In March of 1897, Comstock seized 312 copies of Gabriele D’Annunzio’s The Triumph of Death, pronouncing it “filthy, obscene, lascivious, lewd, disgusting and indecent.” Because the publisher, George Richmond Sr., was not present for the raid, Comstock arrested his 22-year-old son, George Richmond Jr.  When Richmond Sr. arrived at the criminal court to free his son, he said that Richmond Jr. had nothing to do with the publication. Comstock shouted, “You hear that!? Arrest this man!” And so Richmond Sr. was placed under arrest, too.  

In April, the case came to trial. Agent George E. Oram, of the Society for the Suppression of Vice, was the first witness called. He testified that “after a consultation at the offices of the society, it was decided that pages 42, 43, 44, 171, 172, 177, 179, 180, 183, 184, 185, 186, 187, 396, 399 and 404 contained matter which was immoral and obscene.”

One can find the entire novel on Google Books, but to save time, here are a few passages from the pages listed above:

“Moreover, the passionate woman often delights in exaggerating the semblance of pleasure; because she knows well that will flatter the man’s virile pride and increase his ecstasy.”

“Then all the Enemy’s feline lasciviousness broke loose over him whom she believed already vanquished. She let down her hair, loosened her dress, permitted her natural perfume to be exhaled like a shrub of odoriferous flowers. She seemed to realize that she must disarm this man, that she must enervate him, and that she must crush him to prevent him from becoming dangerous.”

“The vision conjured up gave him so rude a shock that he felt his body traversed from tip to toe by a start similar to that caused by an electric discharge. In him appeared those terrible physical phenomena against the tyranny of which he was defenceless.”
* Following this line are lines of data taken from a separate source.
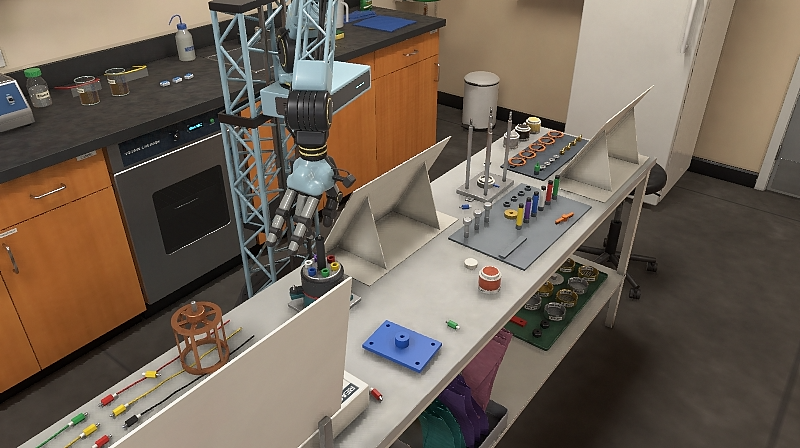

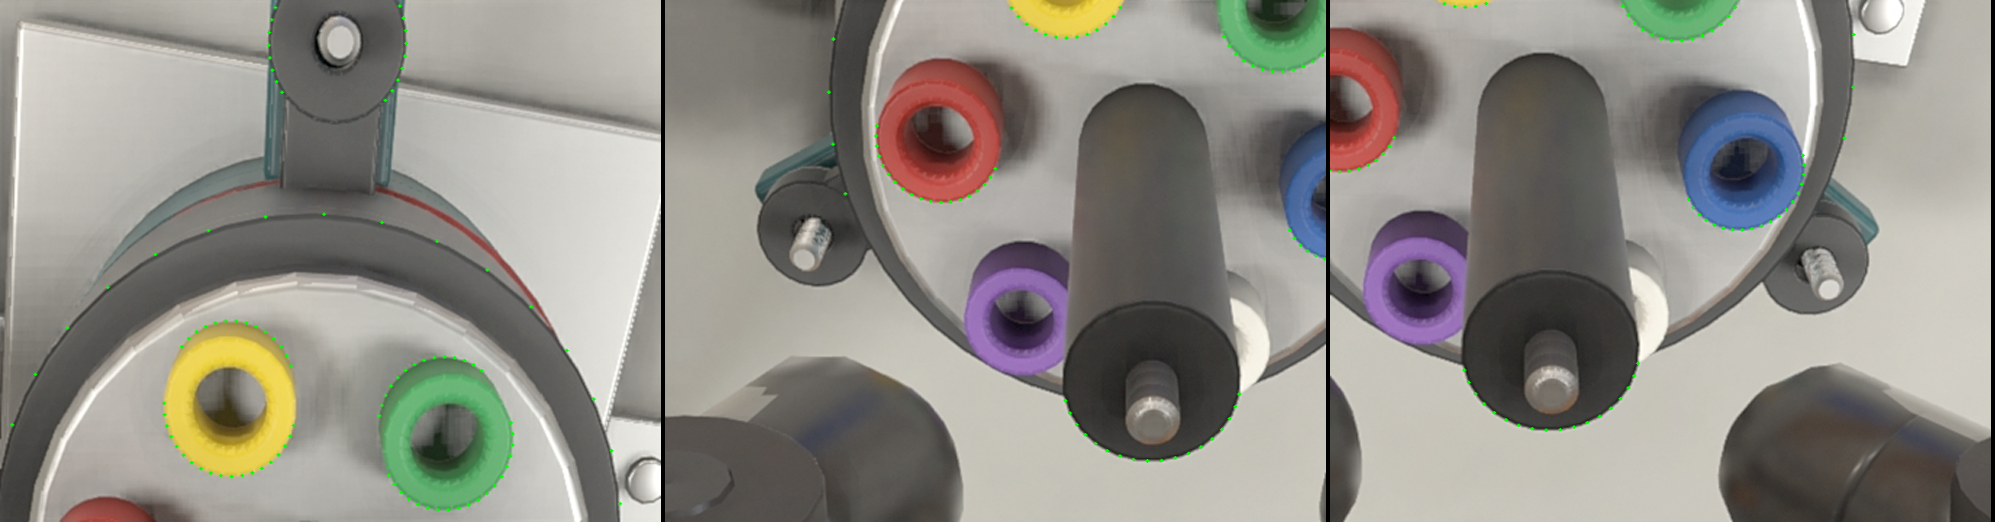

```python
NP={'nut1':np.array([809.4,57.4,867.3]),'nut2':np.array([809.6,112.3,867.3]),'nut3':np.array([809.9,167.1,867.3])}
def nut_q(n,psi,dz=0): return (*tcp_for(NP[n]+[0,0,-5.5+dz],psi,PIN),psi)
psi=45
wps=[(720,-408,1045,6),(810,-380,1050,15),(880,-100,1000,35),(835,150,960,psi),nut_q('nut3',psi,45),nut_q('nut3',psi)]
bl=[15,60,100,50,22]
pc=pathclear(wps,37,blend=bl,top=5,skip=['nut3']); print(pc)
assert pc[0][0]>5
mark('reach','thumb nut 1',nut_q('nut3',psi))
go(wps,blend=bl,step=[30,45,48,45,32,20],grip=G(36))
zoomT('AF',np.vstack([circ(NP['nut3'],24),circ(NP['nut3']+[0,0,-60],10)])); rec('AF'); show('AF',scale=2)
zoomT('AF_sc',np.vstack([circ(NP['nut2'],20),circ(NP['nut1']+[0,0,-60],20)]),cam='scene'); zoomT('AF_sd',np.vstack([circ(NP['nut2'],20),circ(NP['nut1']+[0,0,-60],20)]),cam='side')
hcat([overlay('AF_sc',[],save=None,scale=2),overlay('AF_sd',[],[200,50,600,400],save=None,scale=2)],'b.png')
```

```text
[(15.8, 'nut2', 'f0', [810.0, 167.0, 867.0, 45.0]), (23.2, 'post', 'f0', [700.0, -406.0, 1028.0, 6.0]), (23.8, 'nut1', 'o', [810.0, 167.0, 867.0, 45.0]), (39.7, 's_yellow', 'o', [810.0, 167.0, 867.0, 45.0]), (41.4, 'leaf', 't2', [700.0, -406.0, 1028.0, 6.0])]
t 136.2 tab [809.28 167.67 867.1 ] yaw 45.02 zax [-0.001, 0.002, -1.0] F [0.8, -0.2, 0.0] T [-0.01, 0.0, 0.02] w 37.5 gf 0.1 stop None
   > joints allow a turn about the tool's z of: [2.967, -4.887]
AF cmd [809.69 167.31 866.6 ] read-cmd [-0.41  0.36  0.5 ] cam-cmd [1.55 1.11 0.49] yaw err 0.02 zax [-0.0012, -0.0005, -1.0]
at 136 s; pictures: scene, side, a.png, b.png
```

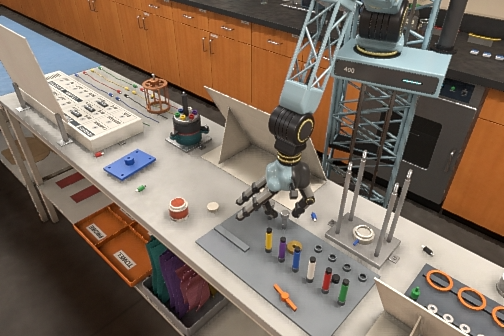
“Both had difficulty in finding words; both their voices were changed in tone; both of them trembled, agitated by irresistible desire, feeling almost faint at the thought of the approaching ecstasies.”
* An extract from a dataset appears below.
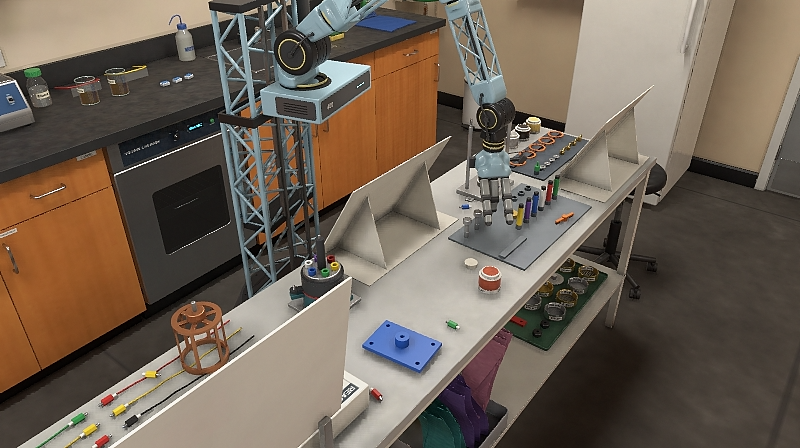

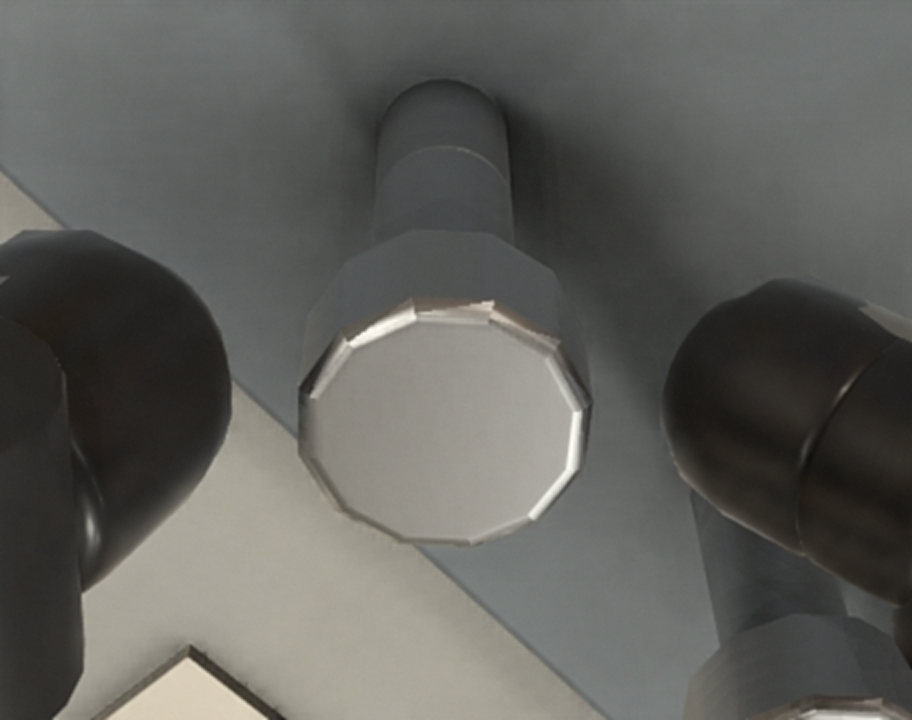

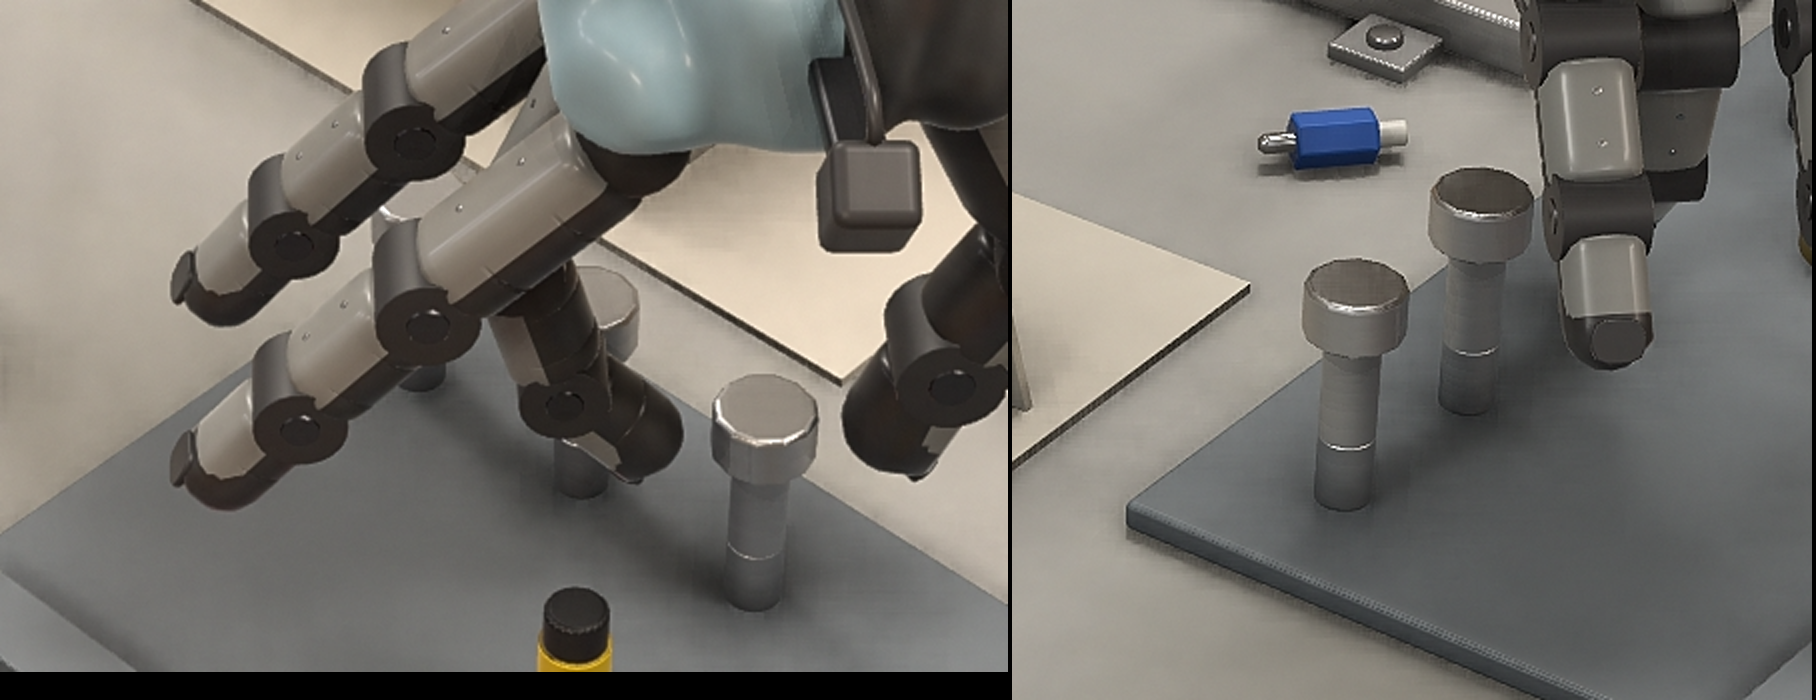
“And Hippolyte, holding him thus by the temples, drew him towards her, enveloped him in a long caress, passed over his entire face a mouth which, languishing and warm, crept along in a multiple kiss. George recognized the divine, the incomparable mouth, the mouth which, he had thought so often, felt as if it rested on the surface of his soul.”
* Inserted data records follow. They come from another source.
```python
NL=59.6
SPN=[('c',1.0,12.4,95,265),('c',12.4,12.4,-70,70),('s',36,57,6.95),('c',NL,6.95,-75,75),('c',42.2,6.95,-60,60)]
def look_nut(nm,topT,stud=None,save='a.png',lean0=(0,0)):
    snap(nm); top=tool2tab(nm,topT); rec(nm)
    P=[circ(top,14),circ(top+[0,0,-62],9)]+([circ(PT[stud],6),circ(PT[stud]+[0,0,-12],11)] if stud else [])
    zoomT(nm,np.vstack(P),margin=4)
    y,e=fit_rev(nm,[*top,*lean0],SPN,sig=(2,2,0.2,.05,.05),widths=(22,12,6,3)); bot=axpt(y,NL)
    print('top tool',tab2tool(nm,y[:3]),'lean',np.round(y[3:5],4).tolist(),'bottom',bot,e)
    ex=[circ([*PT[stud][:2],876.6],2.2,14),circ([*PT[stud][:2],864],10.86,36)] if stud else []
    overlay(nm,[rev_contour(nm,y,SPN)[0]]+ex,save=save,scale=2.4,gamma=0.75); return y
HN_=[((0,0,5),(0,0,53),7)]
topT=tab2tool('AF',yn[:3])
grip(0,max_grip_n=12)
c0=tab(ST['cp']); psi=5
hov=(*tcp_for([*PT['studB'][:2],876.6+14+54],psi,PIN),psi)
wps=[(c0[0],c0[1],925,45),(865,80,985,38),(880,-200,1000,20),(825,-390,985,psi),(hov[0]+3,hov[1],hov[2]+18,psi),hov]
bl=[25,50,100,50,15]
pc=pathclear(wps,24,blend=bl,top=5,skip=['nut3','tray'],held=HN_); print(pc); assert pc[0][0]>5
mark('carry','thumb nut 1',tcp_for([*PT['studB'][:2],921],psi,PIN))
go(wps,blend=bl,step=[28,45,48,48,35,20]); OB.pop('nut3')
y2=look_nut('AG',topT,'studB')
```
Try to imagine the scene at the society offices as these passages were read aloud.

But for now, back to the courtroom. Comstock had told the press the novel “was the nastiest thing I have ever read,” but when testifying under oath, he said he had not read the book, but had “made a digest from certain extracts.”

James Fiske, Richmond’s lawyer, later described “the stupid accusation tumbling down amid universal laughter.” All three judges in the Court of Special Sessions agreed that the book was neither obscene or immoral, and the Richmonds, Jr. and Sr., were acquitted and their books returned. Comstock was stung, but vowed aloud that he was “not through” with Richmond yet.

And so in July, Comstock indulged in one of his favorite tactics: rearresting someone for the same crime but under a different statute. This time it was a recently passed federal law making it illegal to send obscene material by an express service. Comstock said that Richmond had responded to written requests for “Triumph of Death” from three underage women in New Jersey, and sent the books to them via an express service.

However, during the trial it was revealed that the three young school girls – Ella Chambers, Alice Rosina Ascalle and Esther Seely –  were actually Anthony Comstock, who had penned all three letters in order to entrap Richmond. Given the book’s earlier vindication and Comstock’s shady methods, justice again frowned upon him.

In February of 1898, Richmond published another of D’Annunzio’s novels, “undeterred by any fear of the officious Mr. Comstock.”